Asosiasi Pengusaha Truk Indonesia (Aptrindo) menyatakan dukungan terhadap rencana pemerintah menerapkan kebijakan Zero Over Dimension Over Loading (ODOL) mulai tahun 2027. Dukungan tersebut disampaikan dalam Musyawarah Nasional (Munas) III Aptrindo di Jakarta pada Rabu (20/5/2026), sebagaimana dilansir dari Otomotif.
Kendati mendukung, kalangan pengusaha angkutan barang meminta agar implementasi aturan baru itu dibarengi dengan solusi ekonomi. Langkah ini dinilai penting agar regulasi tersebut tidak memberatkan operasional perusahaan logistik maupun para pengemudi truk di lapangan.
Ketua Umum Aptrindo, Gemilang Tarigan, menjelaskan bahwa pihaknya bersama pemerintah dan pemilik barang telah membahas konsep bernama jalur tengah atau jalan tengah. Konsep tersebut ditujukan untuk mengatur titik temu antara regulasi daya angkut kendaraan dengan kebutuhan dunia usaha agar distribusi logistik tetap efisien.
"Tahun lalu, kita sudah melakukan symposium dengan Korlantas di Yogyakarta. Waktu itu dalam symposium polisi menyapa," kata Gemilang, Ketua Umum Aptrindo.
Pihak asosiasi berharap melalui konsep ini akan tercapai kesepakatan baru terkait batas daya angkut, penyesuaian regulasi yang relevan, serta kepastian tarif angkutan. Penyesuaian tarif dinilai krusial agar operasional usaha logistik tetap berjalan dengan sehat.
“Di sana sudah ada komitmen bersama artinya mengusulkan kepada pemerintah tentang daya angkut itu melalui sistem yaitu namanya jalur tengah,” kata Gemilang, Ketua Umum Aptrindo.
Gemilang menggarisbawahi adanya benturan dua kepentingan yang selama ini terjadi di lapangan, yakni antara pengusaha truk dan pemilik barang. Pemilik barang kerap meminta peningkatan kapasitas angkut, sementara regulasi yang berlaku belum mengalami penyesuaian yang jelas.
“Karena selama ini kan para pengusaha angkutan barang dengan pemilik barang ini kan meminta untuk menaikkan daya angkut kendaraan. Tapi sampai saat ini belum ada kejelasan. Undang-undang itu kan tahun 2009,” kata Gemilang, Ketua Umum Aptrindo.
Aptrindo menilai pendekatan jalan tengah ini sangat krusial untuk menghindari penerapan Zero ODOL yang kaku dengan aturan lama. Perubahan teknologi kendaraan yang terjadi saat ini juga menjadi alasan mengapa regulasi tersebut perlu didiskusikan kembali.
“Kebijakan teknologi sudah berubah. Sehingga kita adakan namanya jalan tengah pada waktu itu yang telah kita usulkan kepada kepolisian, kementerian untuk supaya didiskusikan dengan pemilik barang dan kita pengusaha. Itu sekarang lagi bergulir,” kata Gemilang, Ketua Umum Aptrindo.
Selain masalah kapasitas muatan, isu ongkos angkut menjadi tantangan besar lainnya bagi industri logistik.

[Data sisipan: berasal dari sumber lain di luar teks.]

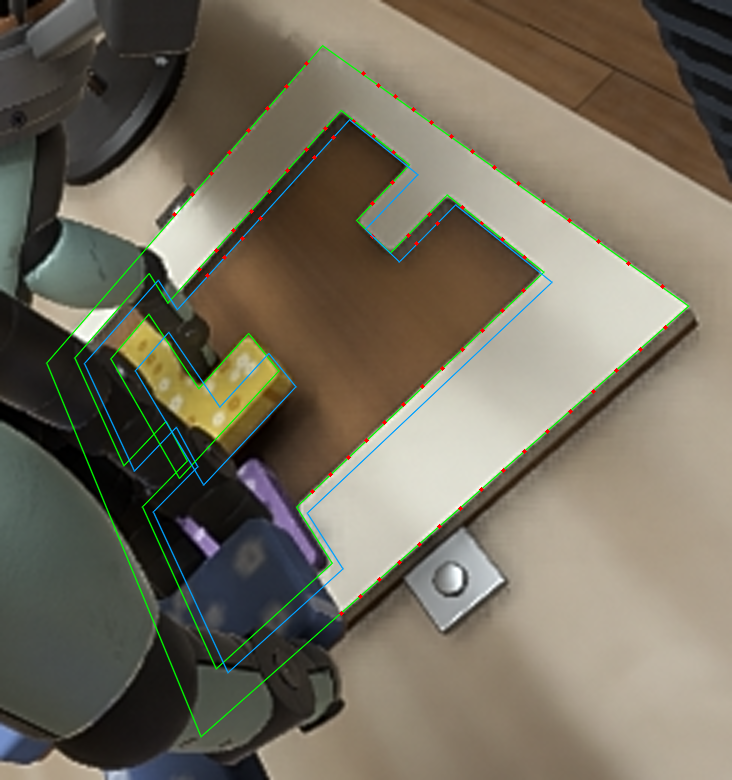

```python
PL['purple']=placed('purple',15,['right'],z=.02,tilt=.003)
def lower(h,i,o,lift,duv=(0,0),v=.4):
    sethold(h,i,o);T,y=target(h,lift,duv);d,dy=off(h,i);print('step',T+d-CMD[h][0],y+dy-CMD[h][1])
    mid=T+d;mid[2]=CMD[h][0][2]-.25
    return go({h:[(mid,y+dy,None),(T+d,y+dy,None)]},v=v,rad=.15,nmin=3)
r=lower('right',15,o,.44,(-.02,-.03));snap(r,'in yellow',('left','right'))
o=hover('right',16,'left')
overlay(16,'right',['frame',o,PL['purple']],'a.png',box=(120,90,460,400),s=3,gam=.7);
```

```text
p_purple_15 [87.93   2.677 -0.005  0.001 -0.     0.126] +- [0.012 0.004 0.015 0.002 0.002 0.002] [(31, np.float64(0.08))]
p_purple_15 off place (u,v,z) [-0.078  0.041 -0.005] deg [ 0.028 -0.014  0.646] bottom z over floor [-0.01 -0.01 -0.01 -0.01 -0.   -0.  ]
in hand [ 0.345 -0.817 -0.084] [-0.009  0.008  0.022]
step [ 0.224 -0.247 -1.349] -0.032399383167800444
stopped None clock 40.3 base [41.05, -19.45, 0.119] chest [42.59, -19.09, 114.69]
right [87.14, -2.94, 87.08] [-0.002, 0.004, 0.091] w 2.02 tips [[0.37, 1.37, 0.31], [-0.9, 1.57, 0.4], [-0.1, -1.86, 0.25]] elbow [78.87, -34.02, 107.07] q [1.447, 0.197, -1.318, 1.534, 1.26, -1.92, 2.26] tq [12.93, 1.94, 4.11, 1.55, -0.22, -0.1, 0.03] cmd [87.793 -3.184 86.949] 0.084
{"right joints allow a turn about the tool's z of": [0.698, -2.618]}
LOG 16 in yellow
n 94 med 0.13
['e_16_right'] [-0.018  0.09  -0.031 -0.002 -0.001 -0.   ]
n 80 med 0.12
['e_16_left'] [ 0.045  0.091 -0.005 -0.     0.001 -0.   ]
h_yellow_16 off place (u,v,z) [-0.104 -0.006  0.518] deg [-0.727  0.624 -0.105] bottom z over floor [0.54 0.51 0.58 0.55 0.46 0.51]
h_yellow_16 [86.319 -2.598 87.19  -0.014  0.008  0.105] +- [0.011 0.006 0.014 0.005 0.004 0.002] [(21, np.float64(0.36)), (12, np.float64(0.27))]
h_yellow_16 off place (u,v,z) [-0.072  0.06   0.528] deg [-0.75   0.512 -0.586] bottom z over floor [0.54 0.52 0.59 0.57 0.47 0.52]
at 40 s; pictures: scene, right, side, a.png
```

Aptrindo saat ini tengah memperjuangkan kesepakatan tarif ini bersama pemerintah di tengah proses perubahan undang-undang yang sedang berjalan.

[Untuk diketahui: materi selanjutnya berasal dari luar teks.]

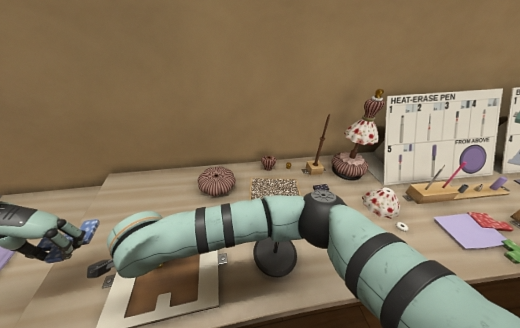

“Jadi tadi kekhawatiran terhadap keputusan yang akan dilaksanakan secara murni dengan aturan yang lama ini bisa teratasi kira-kira begitu,” kata Gemilang, Ketua Umum Aptrindo.

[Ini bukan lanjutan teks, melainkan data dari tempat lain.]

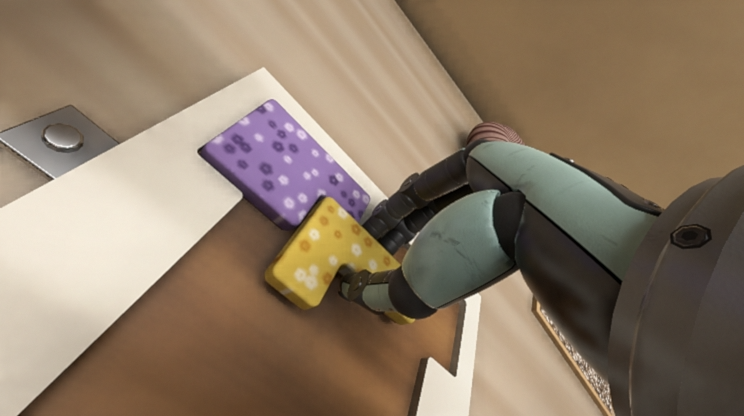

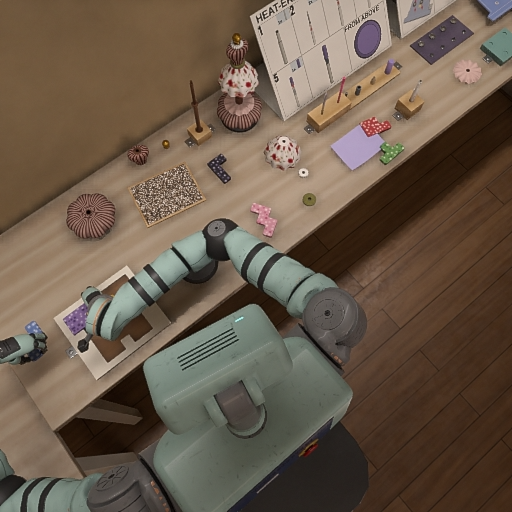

Hingga saat ini, pembahasan mengenai penyesuaian regulasi daya angkut dan tarif logistik tersebut masih terus bergulir di tingkat kementerian dan kepolisian.
“Tapi kan pengusaha menuntut, tadi kan bagaimana mengenai ongkos angkut apa segala macam, daya angkut bagaimana kan begitu ya,” kata Gemilang, Ketua Umum Aptrindo.
Persoalan operasional ini juga sempat memicu aksi di lapangan, termasuk adanya insiden truk yang melakukan blokade jalan di area Watudodol menuju Pelabuhan Ketapang.
“Nah inilah yang ditengahi oleh kami pada saat ini untuk memperjuangkan dengan pemerintah supaya ada kesepakatan mengenai ini. Karena undang-undangnya juga masih ada perubahan kan gitu ya,” kata Gemilang, Ketua Umum Aptrindo.